Have you any idea who you're aiming for?
Have you any idea who you're aiming for?
3G is useless in a country where people cannot afford the handsets and where almost no 3G network exists.
The reuse and recycle principle is important here, there is more money to be made from diversifying and expanding upon very popular existing GSM and SMS markets than trying to invent new ones. Companies should be looking at ways of better exploiting what already exists than jumping on the newest technology and trying to force feed it to an unwilling market.
If you are a company involved in such activity maybe its time you reviewed where your resources are going a little more carefully. Are you making the most of what you already have and have you explored all the avenues available through it?
Marketing technology correctly is incredibly important.
Marketing of new 3G handsets in Poland for example has been undertaken using entirely western strategies, based on the notion of high consumer spend capability and the consumer's ongoing wish to keep up with the latest technology. Much of this however simply does not apply in the same way in Eastern Europe as it does in Western Europe, particularly as a result of consumer inability to afford to continually upgrade handsets.

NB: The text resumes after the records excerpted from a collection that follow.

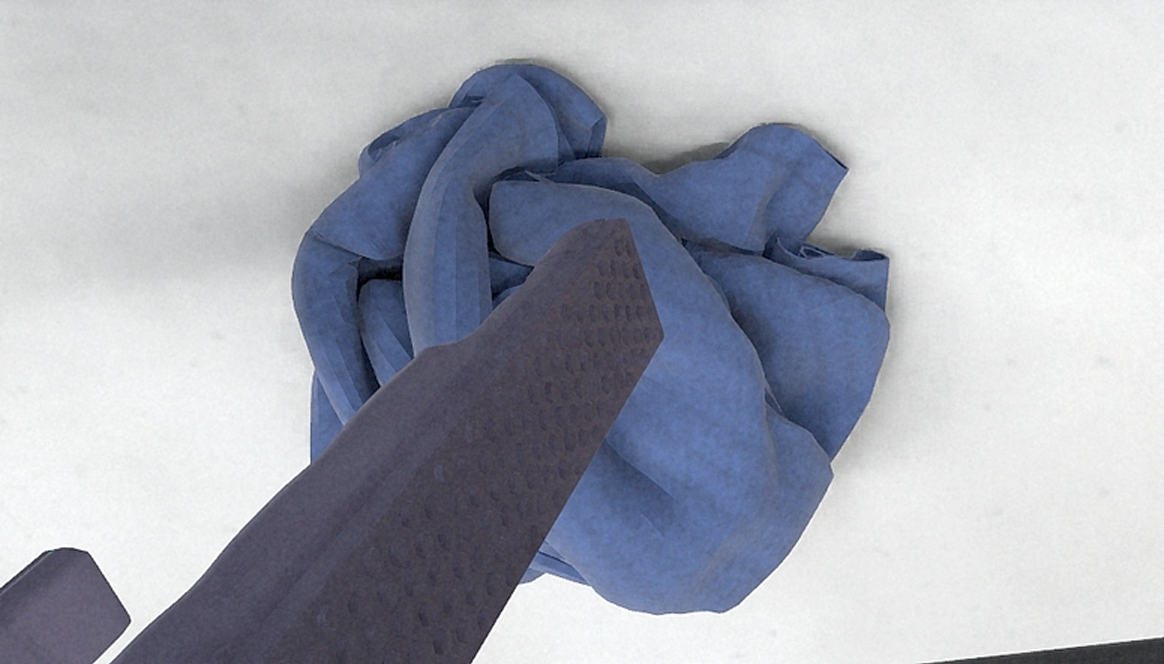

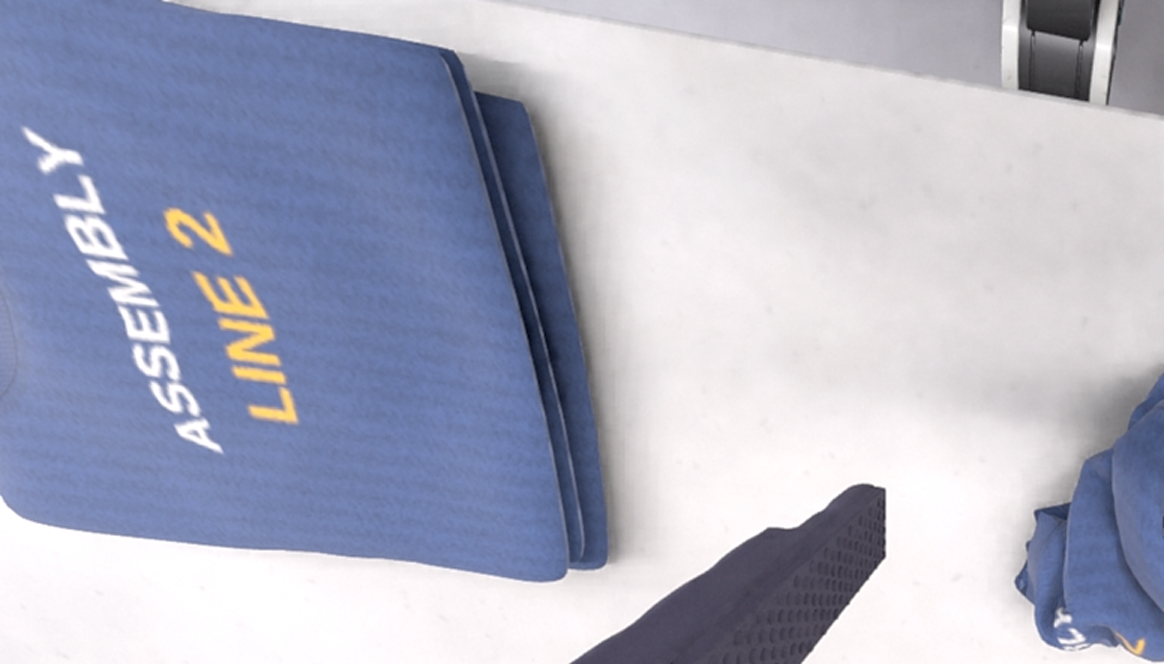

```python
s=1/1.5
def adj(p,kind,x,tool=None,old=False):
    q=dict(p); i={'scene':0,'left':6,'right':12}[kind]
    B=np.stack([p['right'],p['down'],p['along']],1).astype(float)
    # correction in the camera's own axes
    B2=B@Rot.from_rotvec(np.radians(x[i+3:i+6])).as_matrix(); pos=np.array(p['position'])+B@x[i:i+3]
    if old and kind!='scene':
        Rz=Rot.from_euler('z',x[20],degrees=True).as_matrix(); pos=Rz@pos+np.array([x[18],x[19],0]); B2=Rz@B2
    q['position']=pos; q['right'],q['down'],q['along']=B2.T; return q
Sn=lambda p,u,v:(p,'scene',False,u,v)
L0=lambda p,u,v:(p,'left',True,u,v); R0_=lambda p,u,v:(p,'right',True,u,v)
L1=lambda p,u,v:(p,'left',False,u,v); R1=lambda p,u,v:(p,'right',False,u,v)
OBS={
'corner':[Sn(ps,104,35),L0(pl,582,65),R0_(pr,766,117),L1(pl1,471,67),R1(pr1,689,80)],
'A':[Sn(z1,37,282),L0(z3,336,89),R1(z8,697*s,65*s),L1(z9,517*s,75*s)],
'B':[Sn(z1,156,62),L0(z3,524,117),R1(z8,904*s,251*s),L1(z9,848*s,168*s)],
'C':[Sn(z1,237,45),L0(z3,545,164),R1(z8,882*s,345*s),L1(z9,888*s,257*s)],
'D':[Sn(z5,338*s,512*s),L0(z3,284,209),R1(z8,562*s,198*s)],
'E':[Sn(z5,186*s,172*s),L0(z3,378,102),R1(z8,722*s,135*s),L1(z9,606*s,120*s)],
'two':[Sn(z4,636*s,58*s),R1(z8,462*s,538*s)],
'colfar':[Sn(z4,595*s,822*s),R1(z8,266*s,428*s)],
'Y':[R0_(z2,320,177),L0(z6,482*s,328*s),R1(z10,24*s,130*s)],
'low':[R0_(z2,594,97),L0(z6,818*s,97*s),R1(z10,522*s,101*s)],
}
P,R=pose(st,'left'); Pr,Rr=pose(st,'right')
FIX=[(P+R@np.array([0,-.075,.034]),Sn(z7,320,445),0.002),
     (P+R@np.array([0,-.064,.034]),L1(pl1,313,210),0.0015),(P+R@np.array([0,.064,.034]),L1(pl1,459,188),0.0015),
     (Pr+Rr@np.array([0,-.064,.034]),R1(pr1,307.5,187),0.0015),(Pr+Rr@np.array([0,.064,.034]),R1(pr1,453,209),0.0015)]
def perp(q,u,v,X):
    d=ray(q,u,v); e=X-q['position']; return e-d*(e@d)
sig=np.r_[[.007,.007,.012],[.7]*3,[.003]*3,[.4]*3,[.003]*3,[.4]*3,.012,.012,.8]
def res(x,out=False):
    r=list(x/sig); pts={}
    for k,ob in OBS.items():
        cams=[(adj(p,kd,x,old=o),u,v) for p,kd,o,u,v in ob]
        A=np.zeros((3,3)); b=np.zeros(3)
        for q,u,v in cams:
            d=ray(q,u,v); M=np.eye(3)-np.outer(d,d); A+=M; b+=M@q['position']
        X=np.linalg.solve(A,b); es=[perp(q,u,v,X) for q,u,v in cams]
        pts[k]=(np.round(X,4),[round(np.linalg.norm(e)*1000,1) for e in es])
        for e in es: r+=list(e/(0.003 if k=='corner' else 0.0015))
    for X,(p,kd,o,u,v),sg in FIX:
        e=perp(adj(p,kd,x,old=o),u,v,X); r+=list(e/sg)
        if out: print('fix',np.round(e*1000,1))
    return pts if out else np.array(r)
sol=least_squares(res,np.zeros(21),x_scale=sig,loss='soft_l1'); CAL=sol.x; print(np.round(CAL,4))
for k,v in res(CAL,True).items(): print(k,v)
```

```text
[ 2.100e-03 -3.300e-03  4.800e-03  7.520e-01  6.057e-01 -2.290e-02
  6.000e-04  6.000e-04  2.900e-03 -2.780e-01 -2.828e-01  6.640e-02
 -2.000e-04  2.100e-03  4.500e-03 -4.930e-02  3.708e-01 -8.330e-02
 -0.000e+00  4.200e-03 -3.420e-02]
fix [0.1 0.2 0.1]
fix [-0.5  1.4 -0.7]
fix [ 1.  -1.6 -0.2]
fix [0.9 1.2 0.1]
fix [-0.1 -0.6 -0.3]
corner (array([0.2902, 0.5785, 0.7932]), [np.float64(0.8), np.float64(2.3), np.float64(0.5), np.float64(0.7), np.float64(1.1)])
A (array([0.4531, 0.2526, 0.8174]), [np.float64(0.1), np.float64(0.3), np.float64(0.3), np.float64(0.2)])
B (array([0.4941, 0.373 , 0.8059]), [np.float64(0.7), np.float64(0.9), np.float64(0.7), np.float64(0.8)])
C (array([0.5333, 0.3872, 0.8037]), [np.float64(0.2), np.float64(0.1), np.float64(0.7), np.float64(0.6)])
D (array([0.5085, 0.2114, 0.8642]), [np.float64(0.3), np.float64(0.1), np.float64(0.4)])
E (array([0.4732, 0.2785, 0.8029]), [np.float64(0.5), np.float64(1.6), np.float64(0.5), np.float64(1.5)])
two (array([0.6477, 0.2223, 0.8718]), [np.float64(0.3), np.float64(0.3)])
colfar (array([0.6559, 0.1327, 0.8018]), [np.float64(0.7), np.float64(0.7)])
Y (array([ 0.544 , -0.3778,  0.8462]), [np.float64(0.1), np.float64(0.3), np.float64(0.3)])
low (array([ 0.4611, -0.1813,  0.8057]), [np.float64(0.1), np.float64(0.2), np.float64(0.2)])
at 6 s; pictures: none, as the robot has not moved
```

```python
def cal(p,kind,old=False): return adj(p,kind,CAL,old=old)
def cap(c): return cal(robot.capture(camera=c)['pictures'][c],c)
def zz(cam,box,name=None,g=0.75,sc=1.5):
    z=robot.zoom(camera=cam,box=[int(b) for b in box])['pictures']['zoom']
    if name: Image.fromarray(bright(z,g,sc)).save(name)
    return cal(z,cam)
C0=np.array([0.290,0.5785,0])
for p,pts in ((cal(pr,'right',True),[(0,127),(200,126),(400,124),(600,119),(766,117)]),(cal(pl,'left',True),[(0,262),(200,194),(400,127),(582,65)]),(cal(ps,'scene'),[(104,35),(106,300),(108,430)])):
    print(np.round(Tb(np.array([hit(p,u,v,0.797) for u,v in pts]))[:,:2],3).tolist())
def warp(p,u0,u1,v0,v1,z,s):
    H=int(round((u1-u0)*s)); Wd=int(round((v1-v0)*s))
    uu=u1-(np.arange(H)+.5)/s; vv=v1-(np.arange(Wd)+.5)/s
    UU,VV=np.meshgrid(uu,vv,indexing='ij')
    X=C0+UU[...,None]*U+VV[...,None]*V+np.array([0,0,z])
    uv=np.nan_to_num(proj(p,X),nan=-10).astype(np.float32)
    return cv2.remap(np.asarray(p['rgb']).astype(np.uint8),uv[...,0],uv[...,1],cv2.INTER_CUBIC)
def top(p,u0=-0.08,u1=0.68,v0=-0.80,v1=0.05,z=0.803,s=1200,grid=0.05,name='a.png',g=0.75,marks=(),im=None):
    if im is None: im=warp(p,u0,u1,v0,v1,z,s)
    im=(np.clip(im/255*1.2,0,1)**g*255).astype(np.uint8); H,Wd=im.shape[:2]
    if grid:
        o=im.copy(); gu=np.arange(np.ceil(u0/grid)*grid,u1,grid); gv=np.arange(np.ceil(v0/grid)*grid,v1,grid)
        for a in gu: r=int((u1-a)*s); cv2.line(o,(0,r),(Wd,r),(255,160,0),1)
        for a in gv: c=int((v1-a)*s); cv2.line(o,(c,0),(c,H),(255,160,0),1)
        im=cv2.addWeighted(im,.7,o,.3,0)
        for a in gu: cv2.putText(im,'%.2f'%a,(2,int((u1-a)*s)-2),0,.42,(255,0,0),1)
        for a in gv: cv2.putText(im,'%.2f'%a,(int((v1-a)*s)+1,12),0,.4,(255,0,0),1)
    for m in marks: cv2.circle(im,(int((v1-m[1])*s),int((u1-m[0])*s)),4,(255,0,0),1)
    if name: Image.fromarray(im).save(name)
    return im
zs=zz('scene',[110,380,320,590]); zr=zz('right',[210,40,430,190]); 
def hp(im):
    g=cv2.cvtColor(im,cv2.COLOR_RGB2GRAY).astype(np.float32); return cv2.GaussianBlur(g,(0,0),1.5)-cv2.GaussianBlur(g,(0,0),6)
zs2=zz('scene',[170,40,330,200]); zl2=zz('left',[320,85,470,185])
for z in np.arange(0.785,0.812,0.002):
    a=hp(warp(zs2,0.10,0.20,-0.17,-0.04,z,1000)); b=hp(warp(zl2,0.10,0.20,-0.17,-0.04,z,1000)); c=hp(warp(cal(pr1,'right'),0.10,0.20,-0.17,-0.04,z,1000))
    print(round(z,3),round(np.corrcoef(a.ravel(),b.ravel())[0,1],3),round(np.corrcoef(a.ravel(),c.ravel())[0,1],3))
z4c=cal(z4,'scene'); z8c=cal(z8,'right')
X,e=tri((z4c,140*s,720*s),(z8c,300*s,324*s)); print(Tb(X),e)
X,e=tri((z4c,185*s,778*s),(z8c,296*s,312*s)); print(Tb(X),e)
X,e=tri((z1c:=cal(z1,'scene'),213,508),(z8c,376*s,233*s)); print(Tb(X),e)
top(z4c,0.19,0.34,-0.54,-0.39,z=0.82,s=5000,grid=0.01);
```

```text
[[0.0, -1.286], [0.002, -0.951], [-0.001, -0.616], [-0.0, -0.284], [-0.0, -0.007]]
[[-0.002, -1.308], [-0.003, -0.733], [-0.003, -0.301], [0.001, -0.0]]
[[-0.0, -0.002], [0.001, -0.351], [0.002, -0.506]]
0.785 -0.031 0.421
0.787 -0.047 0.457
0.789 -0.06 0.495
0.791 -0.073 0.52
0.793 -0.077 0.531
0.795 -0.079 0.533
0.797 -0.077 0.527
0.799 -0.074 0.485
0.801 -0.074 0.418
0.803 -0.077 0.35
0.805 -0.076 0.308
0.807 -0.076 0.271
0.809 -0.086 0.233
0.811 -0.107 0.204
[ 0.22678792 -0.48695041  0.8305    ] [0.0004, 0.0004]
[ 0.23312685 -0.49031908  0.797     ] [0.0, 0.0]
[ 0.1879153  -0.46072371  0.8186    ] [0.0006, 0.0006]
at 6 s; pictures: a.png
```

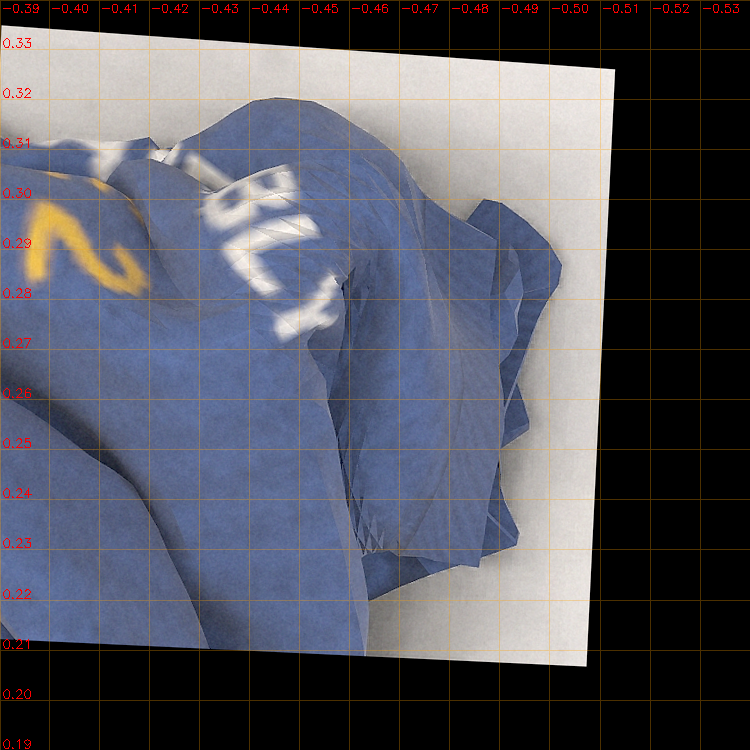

Once allocated, advertising budgets have to be spent somewhere on something, lest they should have to be returned to a company's finance department with a note attached saying 'We just didn't know what to do with it'.
If I was a company making a large advertising out-lay I'd want to know that my money was going into useful advertising. I wouldn't just assume that you can re-use the same ideas across multiple territories, particularly when you consider the political or post political situation in many countries (e.g. the strength of the consumerist market in post communist society).
Images of sleek technology accompanied by sleek slogans won't necessarily sell across the board, but at the same time the people handling your marketing may not want to tell you this, partly because they don't know how else to approach new and diverse markets and partly because its easier to just roll-out a single global campaign on your behalf.
Unlike in most western countries, the marketing media in Poland is a million miles away from the reality of what people can actually afford or even seriously want and aspire to.
Most marketing makes the assumption that people will be aspirational enough in their wish to join and consume western style culture that they will somehow manage to bridge the gap between he products being offered to them and what they can actually afford. As a long term strategy this is perhaps (although certainly not always) correct. But trying to force this idea upon people over a very short time period will inevitably result in a large amount of poorly directed marketing which costs a lot of money and has very little effect on product sales. By working to develop what people already have and know, markets can slowly be evolved and matured toward new technologies. By nurturing a market rather than trying to force feed it people will progress at their natural speed toward new technological ideas and capabilities, and in the process will greater appreciate the technology they use. In doing so their understanding of that technology, and the incorporation of it into most people's day to day lives will also progress,leading eventually not only to a larger market, but also greater technological capability and education of the people in that country and therefore a stronger local technological workforce and home-grown tech
businesses and economy. All of which is to the benefit of all concerned.
In the end I suppose the most important thing to remember is this: If you as an international company do not attend to the needs of a local market properly, someone local to that market will.